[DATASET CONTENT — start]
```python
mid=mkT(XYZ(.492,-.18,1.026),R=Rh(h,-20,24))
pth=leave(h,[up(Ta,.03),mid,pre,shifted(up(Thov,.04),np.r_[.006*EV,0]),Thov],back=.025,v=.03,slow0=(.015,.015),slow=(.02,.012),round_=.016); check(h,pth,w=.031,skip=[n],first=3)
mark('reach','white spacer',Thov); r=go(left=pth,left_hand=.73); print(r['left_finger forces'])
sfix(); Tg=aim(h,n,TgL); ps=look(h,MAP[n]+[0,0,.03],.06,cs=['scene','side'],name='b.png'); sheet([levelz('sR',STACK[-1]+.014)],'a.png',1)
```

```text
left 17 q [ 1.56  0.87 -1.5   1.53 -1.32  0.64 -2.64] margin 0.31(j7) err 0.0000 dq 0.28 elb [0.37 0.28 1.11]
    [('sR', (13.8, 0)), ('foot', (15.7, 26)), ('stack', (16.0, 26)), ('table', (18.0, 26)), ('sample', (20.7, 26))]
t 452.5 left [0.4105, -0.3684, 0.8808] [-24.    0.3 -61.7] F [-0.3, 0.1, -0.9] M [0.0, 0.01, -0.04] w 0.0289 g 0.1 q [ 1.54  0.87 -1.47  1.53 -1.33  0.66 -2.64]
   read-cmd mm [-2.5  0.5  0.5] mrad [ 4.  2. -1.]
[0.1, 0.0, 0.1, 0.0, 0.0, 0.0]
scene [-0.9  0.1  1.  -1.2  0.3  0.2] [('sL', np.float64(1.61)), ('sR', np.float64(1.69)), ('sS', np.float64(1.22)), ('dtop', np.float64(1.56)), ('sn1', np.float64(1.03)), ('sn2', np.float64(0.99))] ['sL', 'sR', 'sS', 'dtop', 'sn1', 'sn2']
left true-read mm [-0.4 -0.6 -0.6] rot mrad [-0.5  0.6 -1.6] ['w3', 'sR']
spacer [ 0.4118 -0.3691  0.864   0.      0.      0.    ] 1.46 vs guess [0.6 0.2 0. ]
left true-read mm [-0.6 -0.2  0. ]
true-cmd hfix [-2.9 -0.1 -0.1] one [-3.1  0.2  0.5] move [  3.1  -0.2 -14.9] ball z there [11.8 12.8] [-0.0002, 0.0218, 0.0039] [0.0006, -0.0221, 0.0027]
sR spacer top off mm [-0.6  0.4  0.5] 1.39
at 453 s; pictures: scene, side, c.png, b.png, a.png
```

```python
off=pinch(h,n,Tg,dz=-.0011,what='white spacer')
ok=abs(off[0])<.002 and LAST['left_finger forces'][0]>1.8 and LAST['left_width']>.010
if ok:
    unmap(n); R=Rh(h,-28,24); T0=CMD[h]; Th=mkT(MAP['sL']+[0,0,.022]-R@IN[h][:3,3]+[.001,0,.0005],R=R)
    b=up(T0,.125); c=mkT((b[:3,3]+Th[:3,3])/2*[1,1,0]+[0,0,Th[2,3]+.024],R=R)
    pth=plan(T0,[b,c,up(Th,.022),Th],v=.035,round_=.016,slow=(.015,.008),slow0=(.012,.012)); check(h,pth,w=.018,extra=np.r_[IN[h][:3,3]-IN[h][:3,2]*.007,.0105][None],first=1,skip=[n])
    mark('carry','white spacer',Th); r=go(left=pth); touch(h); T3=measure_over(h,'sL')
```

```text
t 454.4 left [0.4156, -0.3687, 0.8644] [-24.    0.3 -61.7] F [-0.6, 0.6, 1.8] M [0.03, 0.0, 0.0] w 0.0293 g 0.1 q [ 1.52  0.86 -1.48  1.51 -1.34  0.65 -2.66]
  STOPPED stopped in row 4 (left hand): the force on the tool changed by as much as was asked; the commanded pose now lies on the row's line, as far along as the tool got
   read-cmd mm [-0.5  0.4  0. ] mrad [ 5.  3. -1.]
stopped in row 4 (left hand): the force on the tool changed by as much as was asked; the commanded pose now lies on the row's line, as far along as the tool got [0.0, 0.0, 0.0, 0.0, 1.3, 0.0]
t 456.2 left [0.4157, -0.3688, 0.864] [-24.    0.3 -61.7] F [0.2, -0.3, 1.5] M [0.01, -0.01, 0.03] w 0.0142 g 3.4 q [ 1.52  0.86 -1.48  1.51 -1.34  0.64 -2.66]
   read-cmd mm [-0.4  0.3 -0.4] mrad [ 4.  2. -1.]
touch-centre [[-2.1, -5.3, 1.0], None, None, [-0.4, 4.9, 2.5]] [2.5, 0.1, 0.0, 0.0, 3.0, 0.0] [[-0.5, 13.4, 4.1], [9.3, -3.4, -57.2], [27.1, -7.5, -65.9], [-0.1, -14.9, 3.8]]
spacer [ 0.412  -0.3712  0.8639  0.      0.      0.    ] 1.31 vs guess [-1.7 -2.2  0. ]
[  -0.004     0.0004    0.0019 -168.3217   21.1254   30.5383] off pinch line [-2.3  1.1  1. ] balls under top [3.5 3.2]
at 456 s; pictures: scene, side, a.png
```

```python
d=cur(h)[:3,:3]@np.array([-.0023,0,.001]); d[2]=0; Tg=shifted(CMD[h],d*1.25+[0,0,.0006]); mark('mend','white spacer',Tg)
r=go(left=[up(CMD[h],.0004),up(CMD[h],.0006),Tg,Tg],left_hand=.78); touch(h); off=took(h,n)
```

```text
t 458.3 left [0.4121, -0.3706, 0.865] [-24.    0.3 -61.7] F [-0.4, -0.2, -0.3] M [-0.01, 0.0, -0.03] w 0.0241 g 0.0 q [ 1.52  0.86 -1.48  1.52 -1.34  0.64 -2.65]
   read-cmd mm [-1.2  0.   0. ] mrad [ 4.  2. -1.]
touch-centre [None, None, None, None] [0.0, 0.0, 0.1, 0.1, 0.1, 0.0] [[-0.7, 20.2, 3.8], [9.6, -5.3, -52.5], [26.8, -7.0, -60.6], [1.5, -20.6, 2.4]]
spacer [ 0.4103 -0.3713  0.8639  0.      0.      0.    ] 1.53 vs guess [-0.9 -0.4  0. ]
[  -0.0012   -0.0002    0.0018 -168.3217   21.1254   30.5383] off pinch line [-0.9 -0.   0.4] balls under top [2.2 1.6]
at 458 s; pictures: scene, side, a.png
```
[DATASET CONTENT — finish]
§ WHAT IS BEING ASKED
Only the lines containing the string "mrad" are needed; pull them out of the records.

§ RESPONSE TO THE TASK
   read-cmd mm [-2.5  0.5  0.5] mrad [ 4.  2. -1.]
left true-read mm [-0.4 -0.6 -0.6] rot mrad [-0.5  0.6 -1.6] ['w3', 'sR']
   read-cmd mm [-0.5  0.4  0. ] mrad [ 5.  3. -1.]
   read-cmd mm [-0.4  0.3 -0.4] mrad [ 4.  2. -1.]
   read-cmd mm [-1.2  0.   0. ] mrad [ 4.  2. -1.]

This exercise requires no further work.